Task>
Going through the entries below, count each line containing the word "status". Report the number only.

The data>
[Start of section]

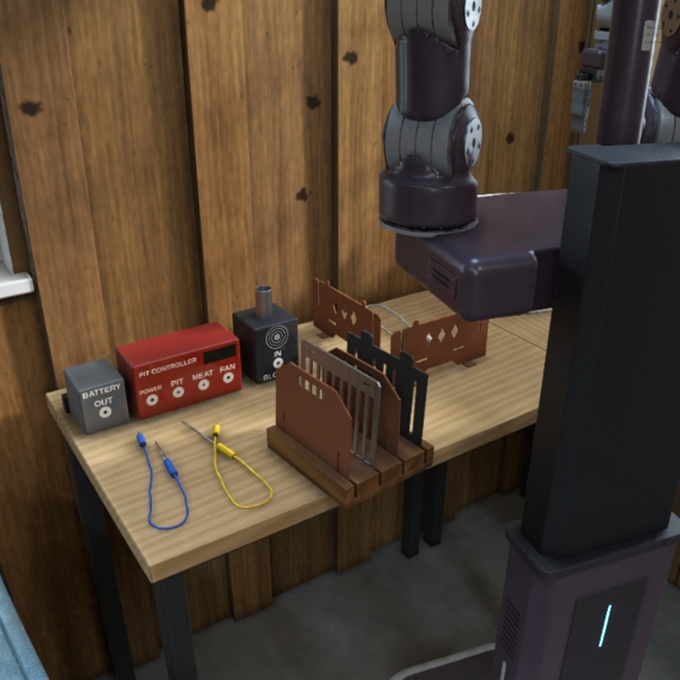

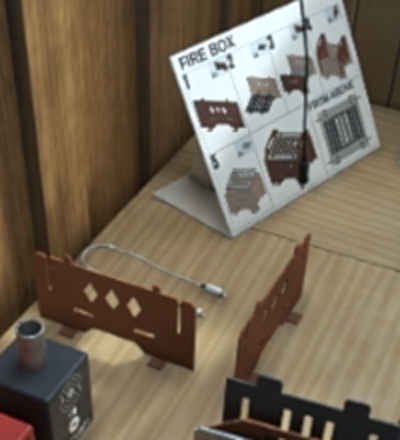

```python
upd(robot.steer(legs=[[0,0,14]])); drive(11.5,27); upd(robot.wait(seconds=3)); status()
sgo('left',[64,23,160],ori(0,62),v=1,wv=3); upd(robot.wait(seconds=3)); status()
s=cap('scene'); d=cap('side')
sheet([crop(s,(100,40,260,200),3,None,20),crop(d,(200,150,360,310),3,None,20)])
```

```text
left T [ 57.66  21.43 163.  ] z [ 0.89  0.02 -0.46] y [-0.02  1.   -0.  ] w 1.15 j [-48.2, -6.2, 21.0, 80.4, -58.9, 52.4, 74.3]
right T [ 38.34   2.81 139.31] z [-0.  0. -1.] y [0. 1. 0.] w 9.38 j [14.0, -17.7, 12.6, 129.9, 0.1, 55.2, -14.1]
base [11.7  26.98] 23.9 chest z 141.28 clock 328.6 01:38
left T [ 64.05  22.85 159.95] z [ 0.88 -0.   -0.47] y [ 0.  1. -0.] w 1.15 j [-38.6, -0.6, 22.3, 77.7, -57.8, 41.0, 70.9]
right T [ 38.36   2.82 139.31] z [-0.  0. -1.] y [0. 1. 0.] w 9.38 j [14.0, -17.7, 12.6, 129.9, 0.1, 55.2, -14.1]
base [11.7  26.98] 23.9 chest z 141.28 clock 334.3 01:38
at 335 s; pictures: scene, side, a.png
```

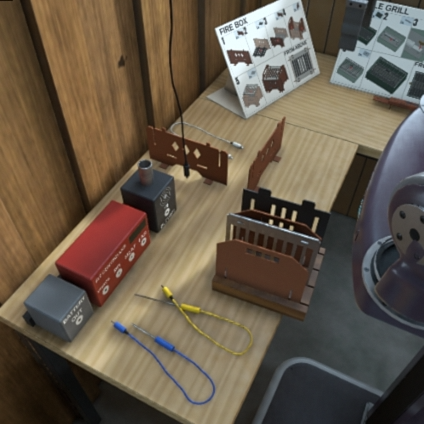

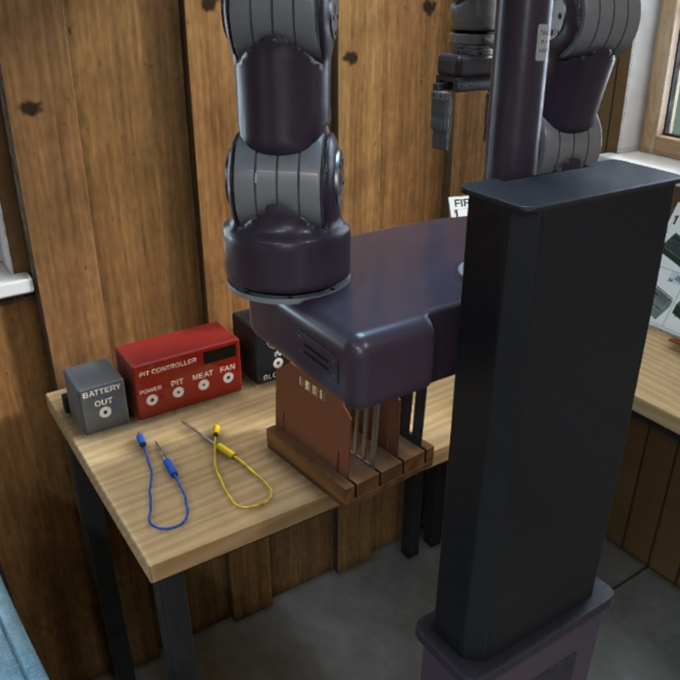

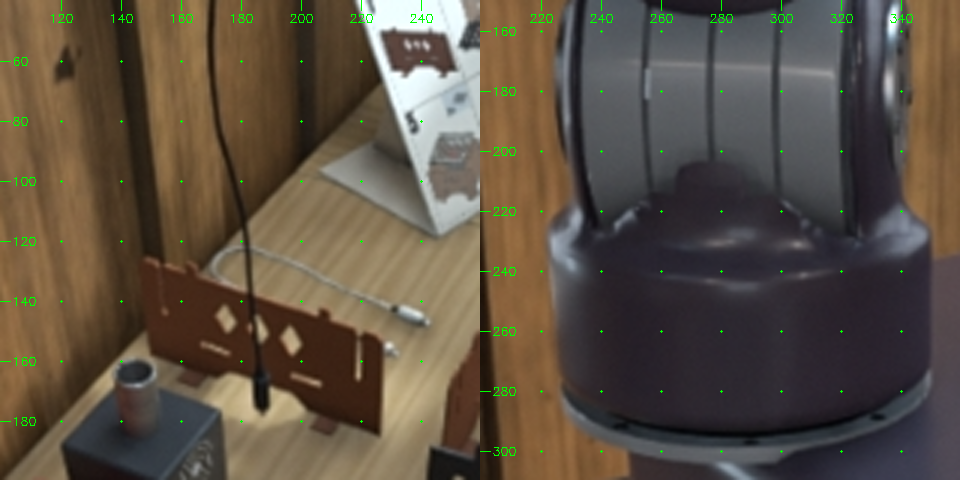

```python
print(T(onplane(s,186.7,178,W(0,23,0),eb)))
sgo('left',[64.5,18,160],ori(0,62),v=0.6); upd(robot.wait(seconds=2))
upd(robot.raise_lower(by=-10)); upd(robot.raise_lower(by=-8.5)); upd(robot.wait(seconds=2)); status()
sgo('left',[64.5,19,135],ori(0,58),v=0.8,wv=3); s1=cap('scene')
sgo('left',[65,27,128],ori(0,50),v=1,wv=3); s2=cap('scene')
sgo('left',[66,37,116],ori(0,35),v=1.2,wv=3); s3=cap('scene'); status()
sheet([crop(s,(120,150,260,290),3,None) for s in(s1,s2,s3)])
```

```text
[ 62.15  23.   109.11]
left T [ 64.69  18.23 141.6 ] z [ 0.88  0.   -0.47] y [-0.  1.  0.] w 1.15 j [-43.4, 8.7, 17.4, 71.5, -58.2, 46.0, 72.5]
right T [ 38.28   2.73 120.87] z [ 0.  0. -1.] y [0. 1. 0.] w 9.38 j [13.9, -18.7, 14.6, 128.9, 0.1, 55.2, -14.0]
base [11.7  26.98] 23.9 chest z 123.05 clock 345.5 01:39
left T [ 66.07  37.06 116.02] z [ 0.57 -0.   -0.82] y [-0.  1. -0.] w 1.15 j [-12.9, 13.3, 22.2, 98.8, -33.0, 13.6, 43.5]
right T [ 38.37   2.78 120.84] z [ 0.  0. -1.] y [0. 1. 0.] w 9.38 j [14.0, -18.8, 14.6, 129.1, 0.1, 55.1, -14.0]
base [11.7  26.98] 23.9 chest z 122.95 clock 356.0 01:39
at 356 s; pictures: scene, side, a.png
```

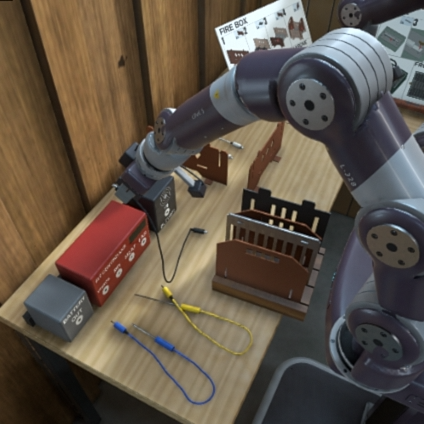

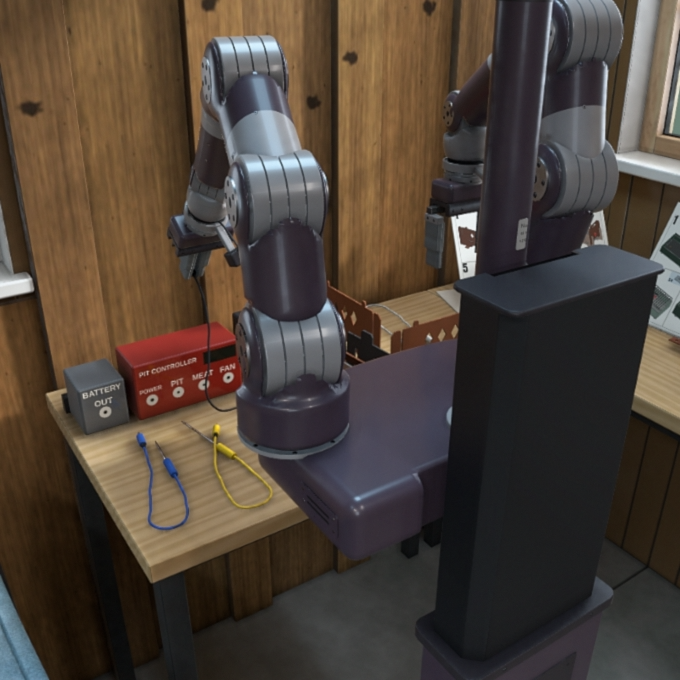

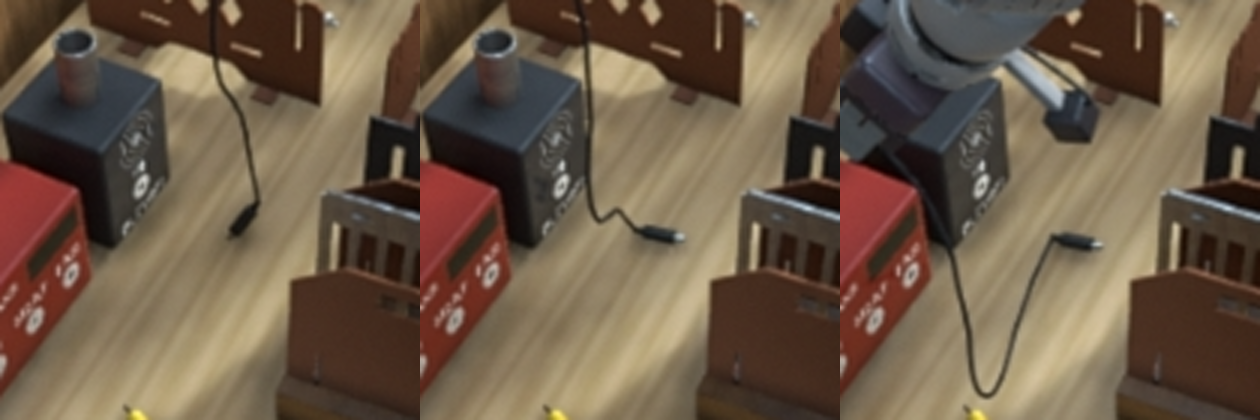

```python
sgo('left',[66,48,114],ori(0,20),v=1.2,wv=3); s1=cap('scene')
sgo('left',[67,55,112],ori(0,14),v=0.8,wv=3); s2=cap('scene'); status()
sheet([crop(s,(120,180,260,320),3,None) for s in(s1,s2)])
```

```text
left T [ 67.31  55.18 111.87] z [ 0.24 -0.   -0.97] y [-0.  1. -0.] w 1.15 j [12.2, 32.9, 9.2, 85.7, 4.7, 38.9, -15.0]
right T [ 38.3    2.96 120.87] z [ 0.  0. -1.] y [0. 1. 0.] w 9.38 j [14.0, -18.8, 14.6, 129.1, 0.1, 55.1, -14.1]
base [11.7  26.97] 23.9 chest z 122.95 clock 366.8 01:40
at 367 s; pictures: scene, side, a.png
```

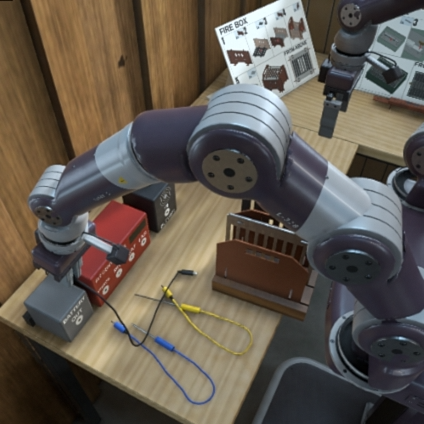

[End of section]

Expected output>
5